The first likely condition may be an actual condition of the user, the building, or another condition that would otherwise affect how the user would want the building system and/or task to interact with him or her. In other examples, the condition is a perceived condition determined by the system. Such a perceived condition may not be an accurate condition, but such a condition may be close enough to an accurate condition that such a perceived condition can be used for determining how the user desires the system to interact with him or her. For example, the system may perceive that there is a high crime rate in a neighborhood based on published online articles about the neighborhood. Such a perceived condition may or may not be true, but the system may still use such a condition to determine how the user would likely desire the system to interact with him or her. For the purposes of this disclosure, a “user condition” and a “likely condition” will be used interchangeably throughout this specification.

Tasks may be associated with the building system. Such tasks may be implemented by the building system or another system. Such tasks may be service tasks for implementing a service associated with the building system.

The building system may be any appropriate type of system that is operable in a building. For example, such a building system may be a climate control system, a lighting system, a security system, a watering system, a door system, another type of system, or combinations thereof.

Any appropriate type of likely condition may be used with the method. For example, the likely condition may be based on an analysis of the user's historical behavior, satisfaction ratings from the user about the autonomous actions taken by the building system, failures of the first user to respond to recommendations made by the building system, other analysis, or combinations thereof. In some examples, the likely condition is a location of the first user, is based on an inference extrapolated from other users with at least one similar characteristic with the first user, is a building condition, another type of condition, or combinations thereof. Furthermore, the likely condition may be a task specific user condition.

In some examples, selecting the first autonomy level from the multiple levels based on the first likely condition comprises sending autonomy options to the first user and selecting the first autonomy level based on a response from the first user. The autonomy level may also be changed. In some circumstances, the autonomy level is changed based on updated likely conditions and/or user input. In some embodiments, the user is notified after the system implements a decision.

In some examples, the likely condition is a user specific user condition. In such circumstances, the method may include determining a second likely condition for a second user of the building system, selecting a second autonomy level based on the second likely condition, and making a second decision in the building system based on the second autonomy level.

In another aspect of the principles described herein, a computing device is configured for selecting an autonomy level. The computing device includes a processor, memory in electronic communication with the processor, and instructions stored in the memory. The instructions are executable by the processor to determine a user condition of a user of a building system, select an autonomy level from multiple levels based on the user condition, and make a decision in the building system based on the autonomy level.

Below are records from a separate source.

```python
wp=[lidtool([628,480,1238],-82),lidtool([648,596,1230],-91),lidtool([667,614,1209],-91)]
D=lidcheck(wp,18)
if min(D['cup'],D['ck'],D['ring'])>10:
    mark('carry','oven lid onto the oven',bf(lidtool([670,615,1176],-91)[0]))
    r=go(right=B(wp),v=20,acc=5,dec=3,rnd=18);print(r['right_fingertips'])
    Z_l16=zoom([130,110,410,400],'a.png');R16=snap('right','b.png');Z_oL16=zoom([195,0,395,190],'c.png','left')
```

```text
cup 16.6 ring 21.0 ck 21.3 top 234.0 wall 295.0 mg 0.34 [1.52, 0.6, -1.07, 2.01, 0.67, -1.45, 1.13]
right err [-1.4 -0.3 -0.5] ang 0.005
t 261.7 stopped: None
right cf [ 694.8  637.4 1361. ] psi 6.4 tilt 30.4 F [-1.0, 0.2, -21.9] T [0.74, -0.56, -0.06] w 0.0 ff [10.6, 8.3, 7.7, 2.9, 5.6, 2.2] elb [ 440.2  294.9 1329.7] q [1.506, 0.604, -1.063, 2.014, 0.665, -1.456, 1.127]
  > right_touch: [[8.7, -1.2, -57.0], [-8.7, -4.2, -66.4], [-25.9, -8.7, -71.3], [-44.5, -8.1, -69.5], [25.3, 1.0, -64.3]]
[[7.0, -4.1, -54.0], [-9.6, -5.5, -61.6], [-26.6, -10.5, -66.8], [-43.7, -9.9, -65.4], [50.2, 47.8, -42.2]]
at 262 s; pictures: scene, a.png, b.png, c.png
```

In yet another aspect of the principles described herein, a computer program product is used for selecting a level of autonomy. The computer-program product includes a non-transitory computer-readable medium having instructions thereon. The instructions are executable by a processor to determine a user condition of a user of a building system, select an autonomy level from multiple levels based on the user condition, and make a decision in the building system based on the autonomy level.

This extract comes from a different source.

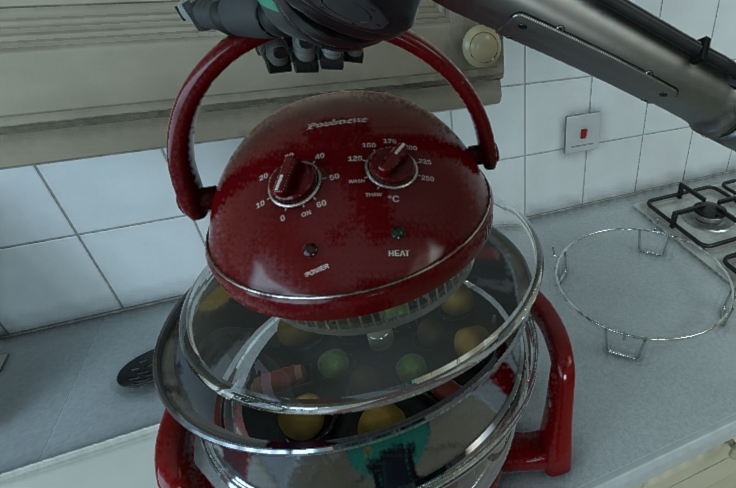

The foregoing has outlined rather broadly the features and technical advantages of examples according to the disclosure in order that the detailed description that follows may be better understood. Additional features and advantages will be described hereinafter. The conception and specific examples disclosed may be readily utilized as a basis for modifying or designing other structures for carrying out the same purposes of the present disclosure. Such equivalent constructions do not depart from the spirit and scope of the appended claims. Features which are believed to be characteristic of the concepts disclosed herein, both as to their organization and method of operation, together with associated advantages will be better understood from the following description when considered in connection with the accompanying figures. Each of the figures is provided for the purpose of illustration and description only, and not as a definition of the limits of the claims.

While the embodiments described herein are susceptible to various modifications and alternative forms, specific embodiments have been shown by way of example in the drawings and will be described in detail herein. However, the exemplary embodiments described herein are not intended to be limited to the particular forms disclosed. Rather, the instant disclosure covers all modifications, equivalents, and alternatives falling within the scope of the appended claims.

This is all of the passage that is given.